で、この本は、次の章でこうした子どもを育てないために、
親が気を付けるべきことを詳細に解説していますが・・・
それは・・・
ぜひ、本書を手に取ってみてください!
まとめ
子どもにとって家族は切っても切り離せないもの。親の力がないと子どもは生きていけないわけですし、日常的な親とのかかわりの中で、子どもは人付き合いや社会で生きていくための知恵を学んでいきます。だからこそ、日常での子どもとの向き合い方は大切なわけです。
と、ここまでは正論。
でもねーー。
毎日ドタバタの中では、子どものペースで物事を進めるわけにはいかない、というのもあるわけです。
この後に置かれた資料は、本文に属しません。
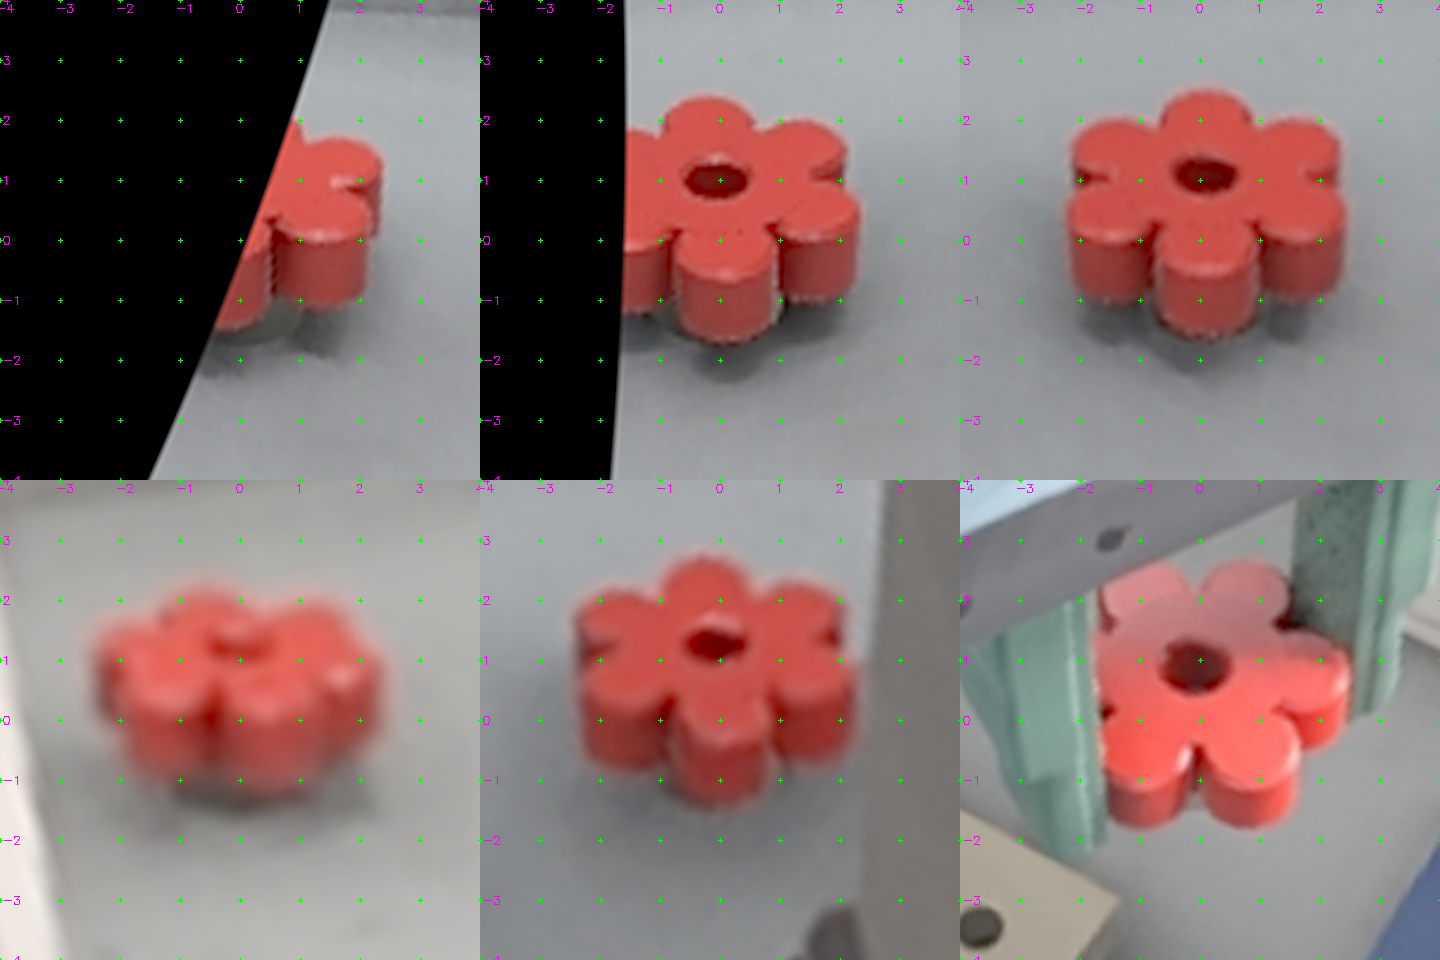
親が子どもの尻をたたいて急かさないと、学校にも間に合わないし、出かけるときにも「ああしろ、こうしろ!」ってなってしまうのも事実。
親と子だと親の方が圧倒的に力が上
なので、強く出ようと思えばいくらでも強く出れるし、それで子どもを支配してしまうこともできてしまう。
でも、それが行き過ぎると、子どもの心には大きな傷を残し、思春期にその問題が爆発してしまう。こういう本を読んで、ちょっと一歩引いて、今の親子の関係を見つめなおすというのが大事だなーと森野は感じました。
ちなみに、いつもは子供に口うるさい妻が、
この本を読んで、子どもに優しく接していたのが、
微笑ましかった((´∀`)
(スグニモトニモドルンダロウケド)
おしまい。
前回の記事はこちら。あわせてどうぞ。
ではでは。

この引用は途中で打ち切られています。